Сознание не оставило его даже тогда, когда безжалостные пальцы Сандры проткнули насквозь его горло, а ногти Лючии, вонзаясь в его плоть, добрались до сердца. Объятый болью Джилиоло уже не чувствовал, как ему выламывают суставы, выдёргивают кости, разрывают сухожилия, вытягивают из его пропоротого живота кишки, перешибают нос, выдавливают глаза и прогрызают мошонку. Последний, едва слышный вопль вырвался из его уст, когда Лючия сдавила его сердце, выжав из него кровавые брызги.

Хрип распутника затих, кровавые глазницы обратились к потолку и застыли. Душу Джилиоло, оставившую истерзанное тело, подхватил дьявол и унёс в преисподнюю.

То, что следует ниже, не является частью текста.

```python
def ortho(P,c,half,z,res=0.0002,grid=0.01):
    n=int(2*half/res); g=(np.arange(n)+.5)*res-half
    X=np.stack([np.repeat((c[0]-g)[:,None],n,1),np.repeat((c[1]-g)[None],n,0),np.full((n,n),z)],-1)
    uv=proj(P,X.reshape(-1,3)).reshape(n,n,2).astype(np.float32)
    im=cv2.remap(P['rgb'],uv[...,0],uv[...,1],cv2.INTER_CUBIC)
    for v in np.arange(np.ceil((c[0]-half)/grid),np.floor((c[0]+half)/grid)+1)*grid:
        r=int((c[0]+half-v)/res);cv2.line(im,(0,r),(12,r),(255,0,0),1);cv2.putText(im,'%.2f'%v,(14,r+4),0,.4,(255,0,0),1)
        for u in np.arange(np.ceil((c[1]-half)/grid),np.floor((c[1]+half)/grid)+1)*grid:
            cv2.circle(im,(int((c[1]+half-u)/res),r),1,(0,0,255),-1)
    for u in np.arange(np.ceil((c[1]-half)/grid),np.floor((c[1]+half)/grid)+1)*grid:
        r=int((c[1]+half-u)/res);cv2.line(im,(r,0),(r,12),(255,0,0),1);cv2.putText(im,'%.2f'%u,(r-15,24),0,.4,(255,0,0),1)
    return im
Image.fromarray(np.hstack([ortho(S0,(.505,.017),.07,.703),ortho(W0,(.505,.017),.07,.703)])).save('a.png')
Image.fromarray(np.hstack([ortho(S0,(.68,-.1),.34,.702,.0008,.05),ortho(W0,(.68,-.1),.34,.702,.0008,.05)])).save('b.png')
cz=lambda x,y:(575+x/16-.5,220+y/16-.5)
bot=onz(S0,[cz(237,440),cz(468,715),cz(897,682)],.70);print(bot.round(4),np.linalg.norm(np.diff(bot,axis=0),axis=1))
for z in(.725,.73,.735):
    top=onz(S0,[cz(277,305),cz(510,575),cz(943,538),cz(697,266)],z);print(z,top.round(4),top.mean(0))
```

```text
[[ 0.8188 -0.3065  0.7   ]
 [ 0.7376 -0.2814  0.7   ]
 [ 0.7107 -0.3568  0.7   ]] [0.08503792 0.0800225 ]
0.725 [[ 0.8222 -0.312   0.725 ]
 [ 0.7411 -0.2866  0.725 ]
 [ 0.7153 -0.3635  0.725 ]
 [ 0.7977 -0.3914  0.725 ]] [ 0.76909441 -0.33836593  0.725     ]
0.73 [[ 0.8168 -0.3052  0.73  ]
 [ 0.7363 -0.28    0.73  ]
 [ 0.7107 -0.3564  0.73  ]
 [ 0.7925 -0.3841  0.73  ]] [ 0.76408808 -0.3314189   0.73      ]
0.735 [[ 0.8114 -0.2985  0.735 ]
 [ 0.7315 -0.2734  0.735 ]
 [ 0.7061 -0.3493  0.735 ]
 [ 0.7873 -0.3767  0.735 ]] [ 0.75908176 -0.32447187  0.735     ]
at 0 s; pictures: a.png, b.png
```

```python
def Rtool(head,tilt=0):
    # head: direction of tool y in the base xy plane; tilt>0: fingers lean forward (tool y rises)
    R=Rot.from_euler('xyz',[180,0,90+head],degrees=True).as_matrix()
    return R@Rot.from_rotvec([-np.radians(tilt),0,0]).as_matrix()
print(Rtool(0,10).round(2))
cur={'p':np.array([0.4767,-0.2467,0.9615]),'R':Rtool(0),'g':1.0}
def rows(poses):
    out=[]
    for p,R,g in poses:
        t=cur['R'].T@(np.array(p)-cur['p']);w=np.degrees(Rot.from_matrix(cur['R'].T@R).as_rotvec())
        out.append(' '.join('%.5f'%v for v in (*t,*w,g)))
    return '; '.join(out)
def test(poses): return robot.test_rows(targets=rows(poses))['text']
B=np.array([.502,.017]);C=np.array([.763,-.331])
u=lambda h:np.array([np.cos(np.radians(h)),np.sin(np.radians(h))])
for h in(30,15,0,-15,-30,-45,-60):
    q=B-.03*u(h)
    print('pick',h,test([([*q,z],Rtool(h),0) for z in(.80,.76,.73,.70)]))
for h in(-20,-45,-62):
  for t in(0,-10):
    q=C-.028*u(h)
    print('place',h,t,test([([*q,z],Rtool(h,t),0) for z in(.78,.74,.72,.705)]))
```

Наутро ризничий, совершая обход, к неописуемому ужасу своему заметил, что решётка подземного хранилища вновь распахнута. Он бросился к настоятельнице. Лициния в смертельном страхе послала за Джилиоло, но того не оказалось в его келье. Тогда настоятельница, взяв икону и кропильницу со святой водой, сопровождаемая ризничим, сама отправилась в подвал. Возле решётки она остановилась и целую минуту стояла как вкопанная, озирая жуткую картину.